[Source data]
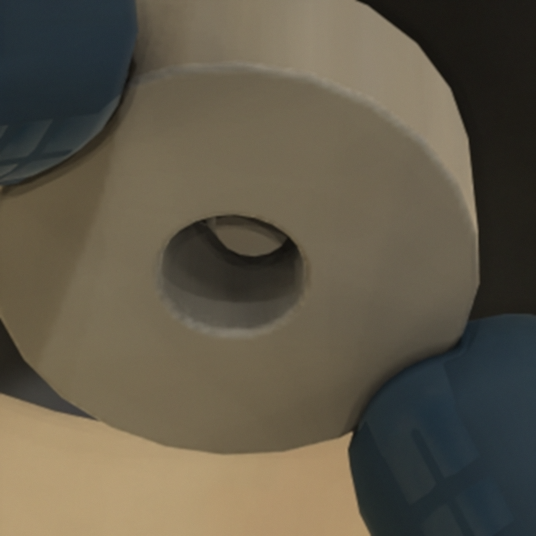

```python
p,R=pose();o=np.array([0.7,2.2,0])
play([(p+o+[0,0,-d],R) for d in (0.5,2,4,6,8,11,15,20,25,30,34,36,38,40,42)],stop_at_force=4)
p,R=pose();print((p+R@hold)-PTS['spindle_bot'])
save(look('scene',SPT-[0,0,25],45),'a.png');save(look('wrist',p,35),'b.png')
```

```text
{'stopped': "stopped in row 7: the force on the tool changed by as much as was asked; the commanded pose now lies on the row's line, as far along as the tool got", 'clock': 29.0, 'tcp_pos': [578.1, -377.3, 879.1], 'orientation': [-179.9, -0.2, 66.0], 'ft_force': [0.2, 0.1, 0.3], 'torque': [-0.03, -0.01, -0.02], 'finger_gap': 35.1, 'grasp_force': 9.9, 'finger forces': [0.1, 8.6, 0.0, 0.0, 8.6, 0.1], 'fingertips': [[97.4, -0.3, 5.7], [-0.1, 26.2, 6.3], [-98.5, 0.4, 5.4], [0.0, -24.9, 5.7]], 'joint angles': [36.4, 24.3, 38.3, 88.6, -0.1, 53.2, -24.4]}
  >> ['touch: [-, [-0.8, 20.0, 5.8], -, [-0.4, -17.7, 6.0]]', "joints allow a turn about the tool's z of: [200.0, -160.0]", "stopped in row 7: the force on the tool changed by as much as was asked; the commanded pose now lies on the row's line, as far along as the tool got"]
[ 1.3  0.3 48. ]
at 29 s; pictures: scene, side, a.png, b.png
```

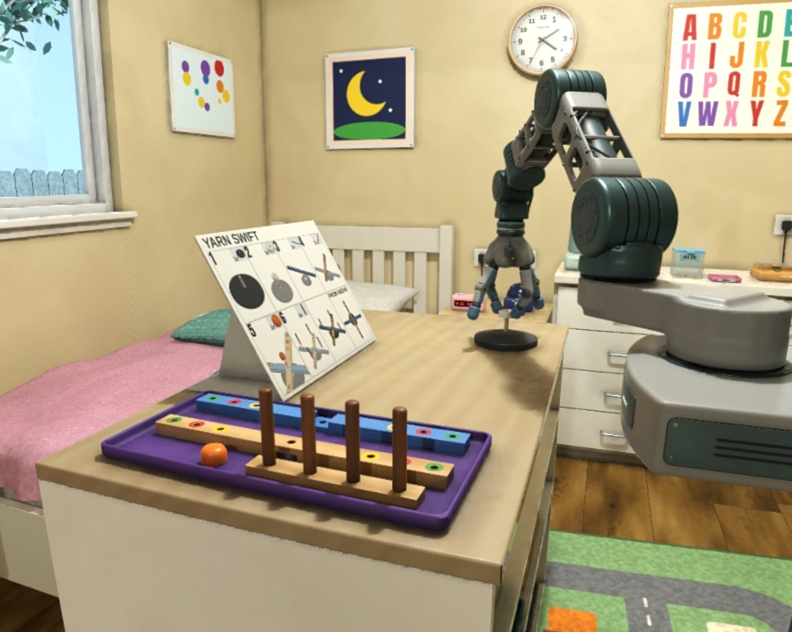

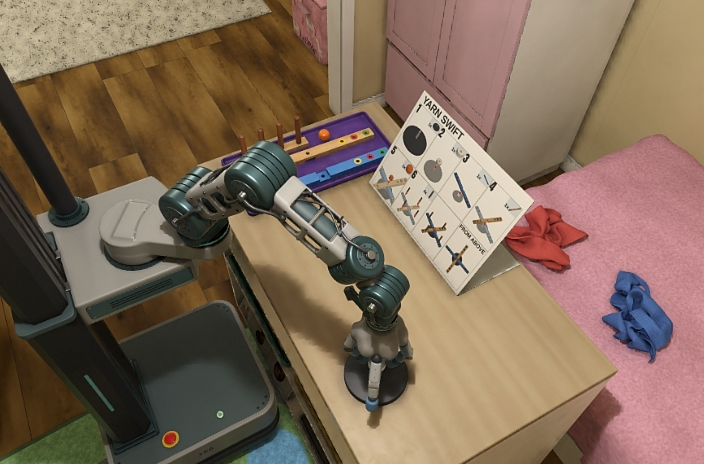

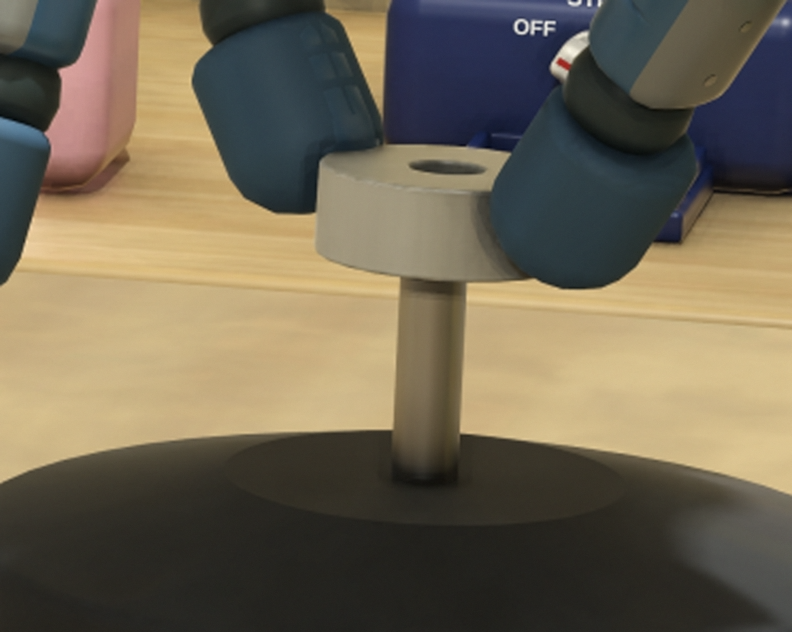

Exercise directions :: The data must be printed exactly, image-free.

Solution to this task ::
```python
p,R=pose();o=np.array([0.7,2.2,0])
play([(p+o+[0,0,-d],R) for d in (0.5,2,4,6,8,11,15,20,25,30,34,36,38,40,42)],stop_at_force=4)
p,R=pose();print((p+R@hold)-PTS['spindle_bot'])
save(look('scene',SPT-[0,0,25],45),'a.png');save(look('wrist',p,35),'b.png')
```

```text
{'stopped': "stopped in row 7: the force on the tool changed by as much as was asked; the commanded pose now lies on the row's line, as far along as the tool got", 'clock': 29.0, 'tcp_pos': [578.1, -377.3, 879.1], 'orientation': [-179.9, -0.2, 66.0], 'ft_force': [0.2, 0.1, 0.3], 'torque': [-0.03, -0.01, -0.02], 'finger_gap': 35.1, 'grasp_force': 9.9, 'finger forces': [0.1, 8.6, 0.0, 0.0, 8.6, 0.1], 'fingertips': [[97.4, -0.3, 5.7], [-0.1, 26.2, 6.3], [-98.5, 0.4, 5.4], [0.0, -24.9, 5.7]], 'joint angles': [36.4, 24.3, 38.3, 88.6, -0.1, 53.2, -24.4]}
  >> ['touch: [-, [-0.8, 20.0, 5.8], -, [-0.4, -17.7, 6.0]]', "joints allow a turn about the tool's z of: [200.0, -160.0]", "stopped in row 7: the force on the tool changed by as much as was asked; the commanded pose now lies on the row's line, as far along as the tool got"]
[ 1.3  0.3 48. ]
at 29 s; pictures: scene, side, a.png, b.png
```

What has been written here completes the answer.